Our Roller Coaster Week

It's been a really rough week in our house.  Parker has been sick.  Pretty darn sick in fact.  We spent SIX hours in the ER on Sunday evening and SIX hours in the ER overnight on Monday.  We then spent the late morning on Tuesday at the pediatrician's office.  No one was really able to figure out what was wrong because he had symptoms all over the place but had no fever and his bloodwork looked pretty good.  The symptoms were mostly respiratory based and he was having a hard time breathing and the treatments I had available at home were not cutting it.  That's why we went to the ER twice but they really didn't do anything to help except give him shots of Rocephin (which we now know were for nothing), more breathing treatments, and did chest x-rays (which didn't look to bad).    Turns out my little guy has RSV.  He has been getting monthly injections to help prevent RSV and I guess it's good because otherwise this whole thing could've been a lot worse.  We all think the "croup" that Alexa had a couple of weeks ago was probably RSV too and that's just what it looked like in her.  So...we likely gave her a 10-day course of antibiotics for no reason.

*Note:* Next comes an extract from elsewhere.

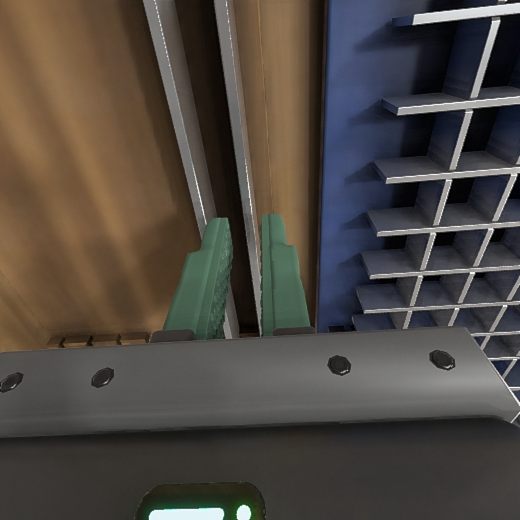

We've been spending the past several days suctioning like crazy, doing lots of breathing treatments, chest percussion, and cuddling.  Yesterday morning was probably the toughest for me because I was alone with Parker and I was unable to get his oxygen saturations up where they needed to be.  His lips were dusky blue in color off and on and although I didn't think we were at the stage where I needed to call 911 I sure didn't like what was happening.  It was frustrating because nothing I was doing was helping.  I turned his oxygen way up, gave him breathing treatments, did his CPT, was suctioning a lot, and even did an emergency trach change.  I couldn't figure out what the problem was but then he started to come up where he needed to be and all was fine.  Sometimes I think he just gets bored and wants to add a little excitement to the mix (just kidding).

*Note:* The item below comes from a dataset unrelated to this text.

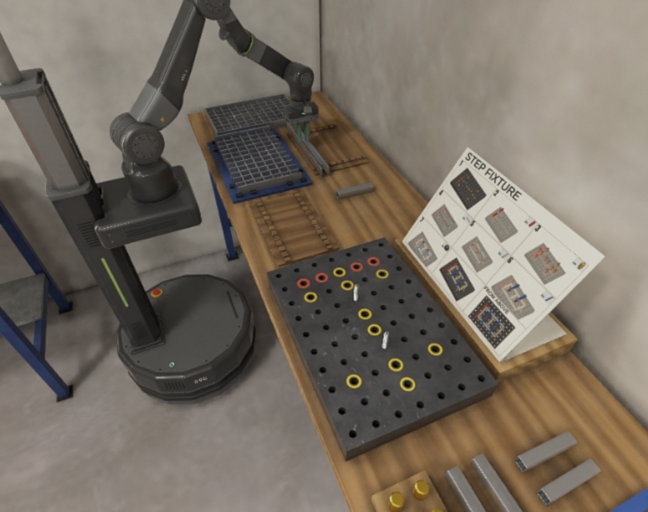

To add to it all, on the way out the door for church on Sunday, Alexa fell and hit her head on one of our end tables and instead of going to church we went to get five stitches put in her forehead.  That was sure fun let me tell you.  She was actually a trooper for the whole process except for the actual stitches going in part.  I'm quite sure people two blocks away could hear her screaming!  I'm not looking forward to when they have to be taken out.

Today is going much better for Parker and I've had a chance to breathe.  Our lives are a roller coaster and this last week we were coasting down but we're definitely on the way back up today.  I've gotten two pieces of wonderful news today and it makes all of the craziness a little easier.

First, I spoke with Parker's Pulmonologist's office.  His biopsies/cultures from his procedures came back and did show Pseudomonas (the bug Parker always has in his trach) and RSV.  But it also showed no signs of aspiration.  This is beyond HUGE news.  This means we can attempt oral feeding trials again and I don't have to be so scared.  Now, I do know that Parker has aspirated in the past but since he has been tolerating his PMV (speaking valve) better, I have hopes that we will be more successful this time.

Second, I found out today that the nursing hours we receive so we can sleep at night will NOT be cut.  They had been proposed to be eliminated completely.  This is only the case for the next fiscal year but we will take it!  This has been a huge stressor for us and a big burden was lifted in hearing this news.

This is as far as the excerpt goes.